Mungkin umur 28 adalah umur yang rentan untuk melirik kebahagian pasangan/orang lain.
Entah mengapa setiap kali melihat mereka (teman yang cukup dikenal) menikah, rasanya saya minder, sedih dan pengen menghilang dari hidup mereka.
Undangan terus mengalir dari orang-orang yang kusayangi, tapi ada sedikit ketakutan untuk datang melangkah sendiri, walaupuuuunnnn ya masih banyak yang single juga.

Tapi lain hal dengan "in relationship", sangat rentan untuk pertanyaan "kapan menikah?".
Saat mendengar seorang teman di kantor akan menikah dalam waktu dekat, entah kenapa ada rasa "patah hati" yang (sedikit) bikin sedih.
Kemudian saat mendengan kabar dari adik "doi" yang akan menikah dalam waktu dekat, dan artinya mendahului kami, entah mengapa aku merasa sedih dan kecil.
Apakah itu rasa kecewa? aku tidak bisa menjelaskannya.

Tapi kalau ditanya "siap kah untuk menikah?".
Jawabanku: "belum"
Ada rasa takut terselip dalam hatiku.

Apa hidupku terlalu apatis? apa aku belum yakin ke "doi".
Apa yang salah?
Ataukah karena aku belum berdoa dengan sungguh-sungguh mengenai hubungan ini?
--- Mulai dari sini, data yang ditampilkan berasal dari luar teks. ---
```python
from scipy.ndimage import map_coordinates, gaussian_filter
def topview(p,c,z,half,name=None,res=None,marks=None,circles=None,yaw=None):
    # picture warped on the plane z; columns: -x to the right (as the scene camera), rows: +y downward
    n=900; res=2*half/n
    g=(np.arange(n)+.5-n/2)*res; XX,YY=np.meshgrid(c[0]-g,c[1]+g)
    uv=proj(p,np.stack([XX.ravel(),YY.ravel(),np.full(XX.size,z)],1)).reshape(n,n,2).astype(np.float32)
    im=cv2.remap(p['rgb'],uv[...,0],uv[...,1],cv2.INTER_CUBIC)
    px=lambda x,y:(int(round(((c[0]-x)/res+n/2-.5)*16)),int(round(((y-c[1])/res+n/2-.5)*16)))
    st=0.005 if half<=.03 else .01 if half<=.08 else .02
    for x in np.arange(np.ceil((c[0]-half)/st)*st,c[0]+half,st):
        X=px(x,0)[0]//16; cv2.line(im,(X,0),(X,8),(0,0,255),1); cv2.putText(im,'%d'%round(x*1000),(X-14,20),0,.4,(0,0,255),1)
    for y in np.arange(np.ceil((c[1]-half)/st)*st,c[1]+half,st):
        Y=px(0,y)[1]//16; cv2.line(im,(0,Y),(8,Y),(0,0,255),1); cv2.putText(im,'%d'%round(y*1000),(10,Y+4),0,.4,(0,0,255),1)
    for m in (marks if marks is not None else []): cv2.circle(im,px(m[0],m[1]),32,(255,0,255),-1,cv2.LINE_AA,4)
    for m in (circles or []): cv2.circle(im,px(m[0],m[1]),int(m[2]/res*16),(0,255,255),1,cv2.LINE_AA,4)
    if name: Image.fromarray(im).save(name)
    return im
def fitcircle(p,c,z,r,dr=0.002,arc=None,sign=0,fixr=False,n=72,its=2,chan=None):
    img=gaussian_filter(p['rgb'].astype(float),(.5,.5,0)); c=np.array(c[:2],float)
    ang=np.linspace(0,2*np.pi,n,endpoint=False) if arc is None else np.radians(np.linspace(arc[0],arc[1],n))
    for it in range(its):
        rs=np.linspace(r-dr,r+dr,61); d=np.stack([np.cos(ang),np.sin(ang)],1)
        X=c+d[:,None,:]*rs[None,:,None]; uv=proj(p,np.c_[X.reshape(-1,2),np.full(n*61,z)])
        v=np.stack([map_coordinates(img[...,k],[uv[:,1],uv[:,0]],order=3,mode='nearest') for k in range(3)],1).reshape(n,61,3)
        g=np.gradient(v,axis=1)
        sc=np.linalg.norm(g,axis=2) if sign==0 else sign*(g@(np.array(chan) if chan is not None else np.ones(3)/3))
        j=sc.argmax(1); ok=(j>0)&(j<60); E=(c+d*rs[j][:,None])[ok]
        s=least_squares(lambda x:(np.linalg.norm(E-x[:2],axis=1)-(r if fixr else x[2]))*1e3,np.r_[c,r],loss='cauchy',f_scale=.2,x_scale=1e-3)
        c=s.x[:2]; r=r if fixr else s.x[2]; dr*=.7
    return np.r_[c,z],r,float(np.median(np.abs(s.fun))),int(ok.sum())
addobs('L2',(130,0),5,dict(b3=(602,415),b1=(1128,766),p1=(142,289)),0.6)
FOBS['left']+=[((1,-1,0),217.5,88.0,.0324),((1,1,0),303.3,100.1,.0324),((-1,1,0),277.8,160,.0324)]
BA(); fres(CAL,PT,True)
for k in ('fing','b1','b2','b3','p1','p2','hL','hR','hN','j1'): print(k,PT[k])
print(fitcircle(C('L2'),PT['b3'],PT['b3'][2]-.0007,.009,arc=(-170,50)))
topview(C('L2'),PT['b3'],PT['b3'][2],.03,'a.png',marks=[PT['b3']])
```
Dan karena hal itu, aku belum berani komitmen untuk menutup perkenalan dengan laki-laki lain.
Aku takut salah memilih. Dengan salah memilih, maka selesailah semua cita-cita. Hilanglah semua tujuan pernikahan itu sendiri. Kadang cita-cita kandas.

Sekarang posisiku adalah memaksakan diri untuk mengerti "doi", cita-cita "doi" dan pola pikirnya.
Tapi sampai dekti ini juga, banyak sekali yang tidak dapat kuterima sampai ke dasar hati dan pikiranku.

Hal yang paling kupikirkan saat ini ada cita-cita. Aku selalu iri melihat pasangan yang sukses, entah itu yang sukses studi ataupun pekerjaan. Karena aku percaya kesuksesan itu datangnya dari "saling mendukung". Dan ketika aku memaksakan mendukungnya, atau sebaliknya, maka akan ada yang lelah dan jenuh, bahkan akan berjalan masing-masing.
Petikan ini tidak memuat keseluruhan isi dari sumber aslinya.